Diversity in church institutions is an enrichment. All employees can be representatives of God’s unconditional love and thus of a Church that serves the people, regardless of their specific tasks, their origin, their religion, their age, their disability, their gender, their sexual identity, and their way of life.

As a revision to a previous draft, the term “sexual orientation” was replaced by “sexual identity.” 

According to a report by, the German bishops’ news outlet, the law was first adopted by the Association of German Dioceses (which is headed by the bishops) with a vote that requires a two-thirds majority. The plenary assembly of the German dioceses includes all diocesan bishops and, if applicable, the diocesan administrators. 

The new “basic order of ecclesiastical service” is now episcopal law. However, to take effect in a diocese, it must be enacted by each diocesan bishop for his own diocese as a particular law. In the last amendment in 2015, three bishops expressed reservations and delayed putting it into effect. 
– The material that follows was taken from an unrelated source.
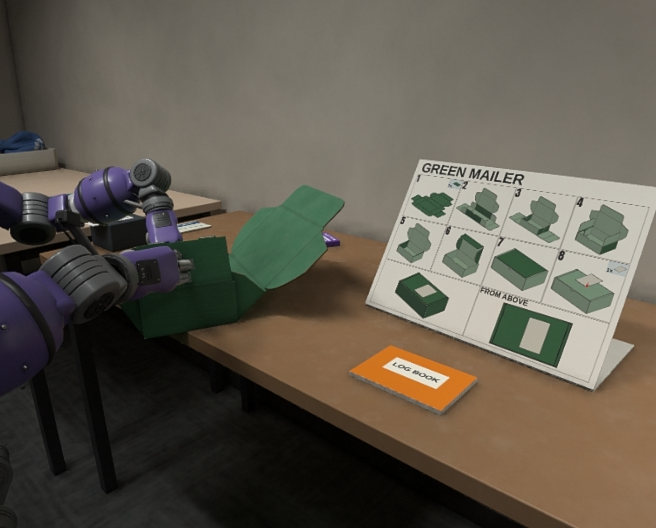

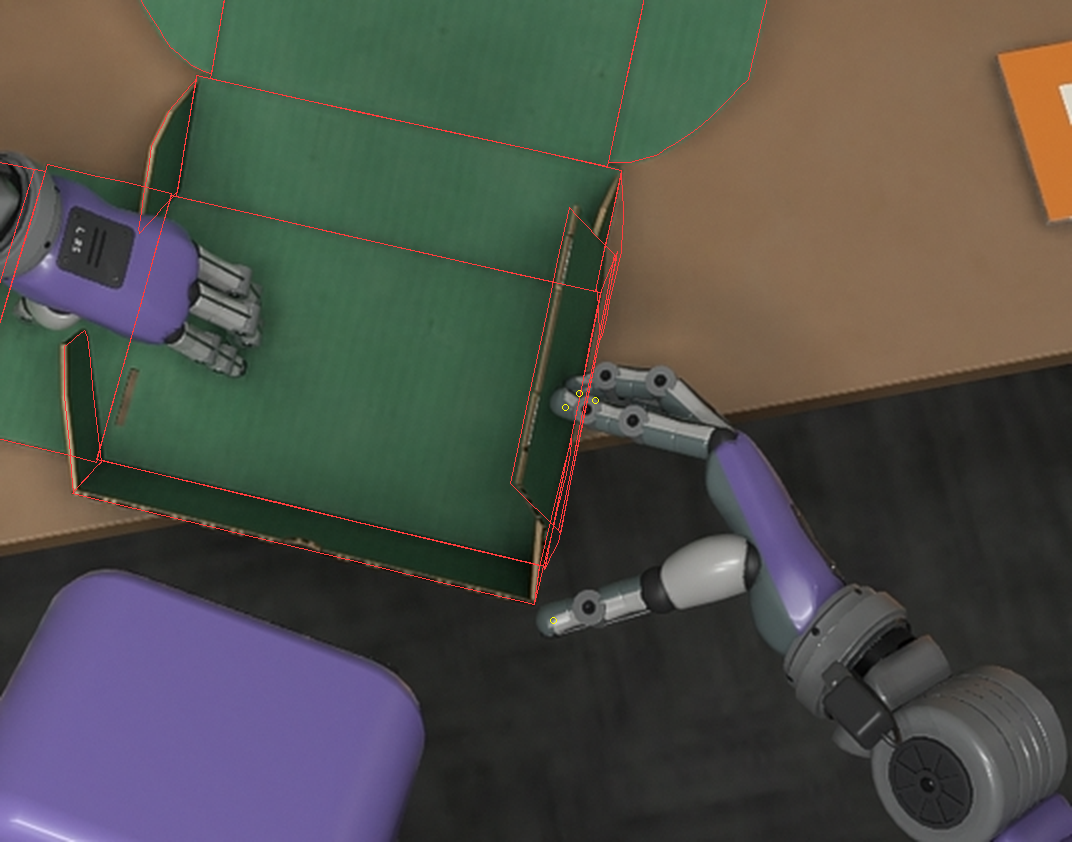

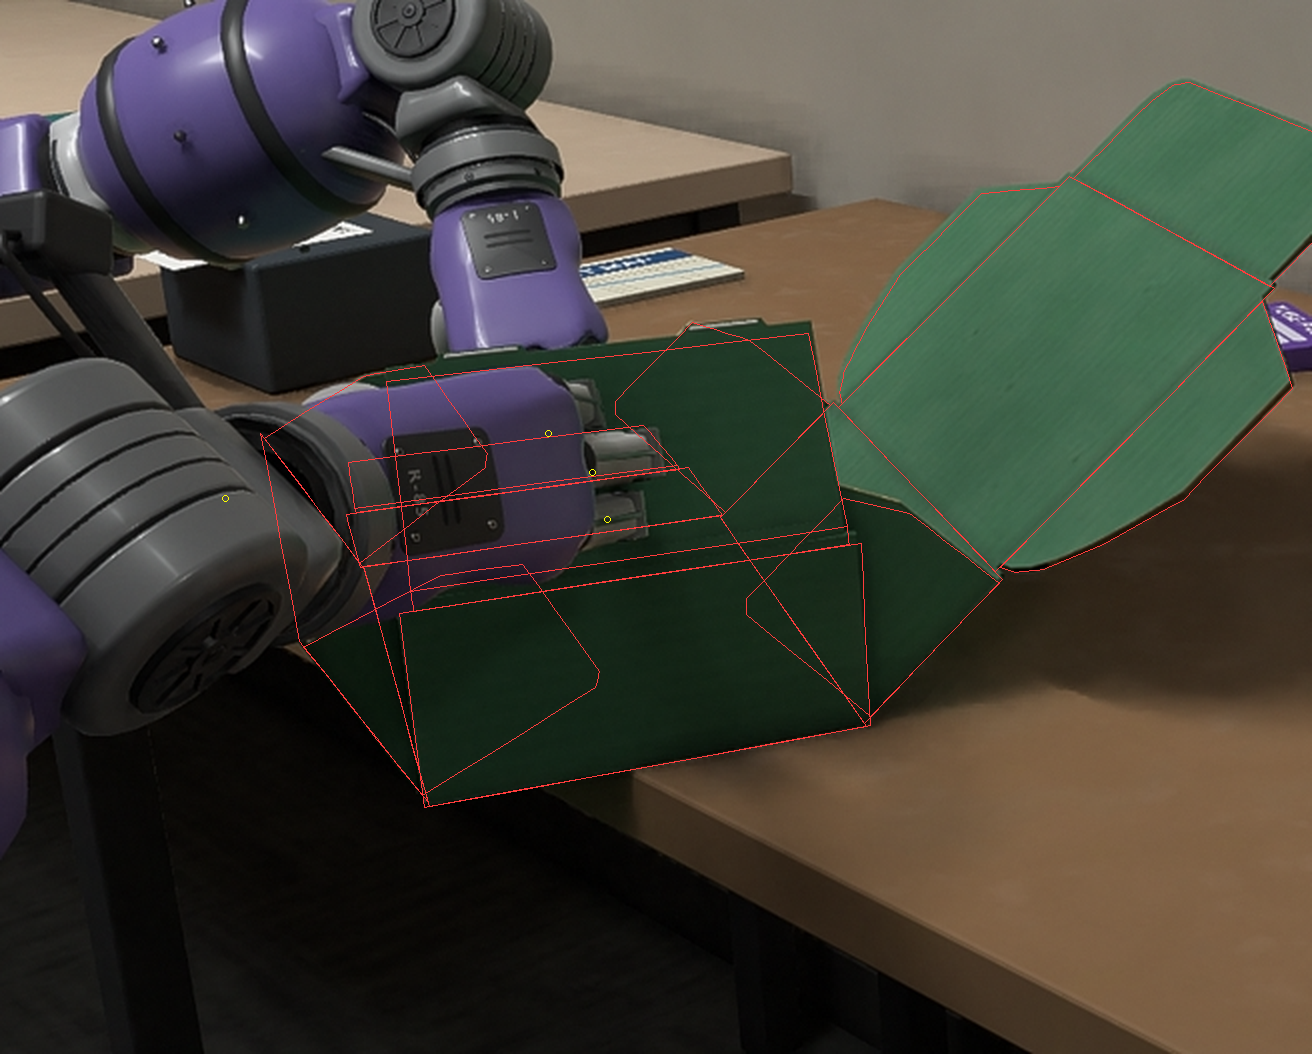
The reform of the employment law has been in the making for months. At the fourth Assembly of the Synodal Way in September 2022, more than two-thirds of the German bishops voted in favor of a document that called for a change of the labor law of the Catholic Church in Germany in order to allow employees to live openly lifestyles contrary to Catholic doctrine on sexuality. 

READ: German Synodal Way approves text calling homosexual acts ‘not sinful’ and ‘not intrinsically evil’ 

In addition to the new law allowing employees of the Church in Germany to live contrary to the Church’s teaching on sexuality, the change of the phrase “sexual orientation” to “sexual identity” indicates that German bishops believe the claim that people are “born” as homosexuals, and their erotic inclinations are, therefore, part of their identity. 

As LifeSite’s Pete Baklinski demonstrated in 2021, the assumption that someone can be “born gay” is not backed up by any valid scientific facts: 

Science has made it clear that there are  no known biological factors, such as a ‘gay gene’ for instance, that can be used to distinguish someone with same-sex attraction from someone with opposite-sex attraction. The pro-LGBT British Royal College of Psychiatrists admitted in a 2014 position paper that same-sex attraction is not something one is born with but is determined by a number of factors, including ‘postnatal environmental factors.’ Psychologists have pointed out that childhood trauma, especially in the area of the child-parent relationship, is a key factor in the development of same-sex attraction.

Over 800,000 people work for the Catholic Church in Germany or its institutions. According to Statista, the Catholic Church in Germany received 6.73 billion euros in church taxes in 2021.